Натянув на лицо улыбку, Дейа вошла в залу. Там царил полумрак, все окна были занавешены толстыми красными шторами, которые Фарида сшила в тон к бордовому диванному гарнитуру. Дедушка и бабушка сидели на одном диване, гости – на другом, и Дейа поставила сахарницу на столик посередине. Ее взгляд был устремлен в пол, на красный турецкий ковер, который лежал в доме дедушки и бабушки с тех пор, как они переехали в Америку. По краю ковра шел орнамент: золотые завитки без начала и конца, сплетающиеся в непрерывный узор. То ли орнамент со временем стал крупнее, то ли сама она стала мельче. Запутавшись в завитках взглядом, Дейа почувствовала, как закружилась голова.
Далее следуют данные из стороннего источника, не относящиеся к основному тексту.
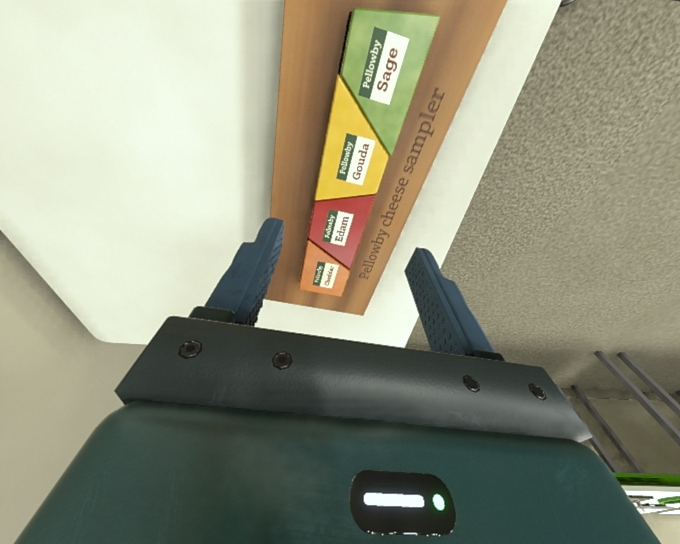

Жених, когда Дейа подошла, поднял глаза и уставился на нее сквозь мятный пар. Она подавала чай, не глядя на него, хотя чувствовала на себе его неотрывный взгляд. Его родители и ее дедушка с бабушкой тоже следили за ней. Одновременно ее пронзали пять пар глаз. Что они видят? Тень человека, кружащую по комнате? Может, и того меньше. Может, вообще ничего не видят – только поднос, который парит в воздухе и подплывает поочередно ко всем гостям, пока не опустеет чайник.
Она подумала о своих родителях. Что бы они делали, если бы были сейчас здесь, с ней? Улыбались бы, представляя ее в белой фате? Настаивали бы, как дедушка с бабушкой, чтобы она повторила их путь? Дейа закрыла глаза в надежде ощутить их рядом – но кругом была пустота.
Дедушка Халед резко повернулся к ней и откашлялся.
– Может, пойдете посидите на кухне? – предложил он. – Узнаете друг друга получше.
Сидевшая рядом Фарида бросила на Дейю тревожный взгляд. На лице у нее было написано: «Улыбайся. Веди себя как подобает. Не спугни его, как других».
Дейе вспомнился последний жених, отказавшийся от своего предложения. Он заявил дедушке и бабушке, что она держится слишком дерзко и задает слишком много вопросов. Мол, не так должна вести себя арабская девушка. Ну, а на что рассчитывали дедушка с бабушкой, переезжая в чужую страну? Что их дети и внуки вырастут настоящими арабами? Что Америка не оставит на них отпечатка? Не ее вина, что она ведет себя не совсем по-арабски. Она всю жизнь прожила на перепутье двух культур. Вот и не стала толком ни арабкой, ни американкой. И там чужая, и здесь. Поди разбери, кто она такая.
Вздохнув, Дейа встретилась взглядом с женихом.
– Пойдем.
Только когда они уселись за кухонный стол друг напротив друга, она наконец-то его разглядела. Высокий, полноватый, на подбородке щетина. Золотисто-коричневые, как орех пекан, волосы зачесаны ото лба набок. «Этот посимпатичнее предыдущих», – подумала Дейа. Он открыл рот, словно бы намереваясь заговорить, но не издал ни звука. Но несколько секунд спустя все же откашлялся и представился:
– Насер.
Она зажала ладони между колен, стараясь вести себя как подобает.
– Дейа.
Повисло молчание.
– Я, эм-м… – Он запнулся. – Мне двадцать четыре. Учусь на врача. Пока доучиваюсь, работаю у отца в магазине.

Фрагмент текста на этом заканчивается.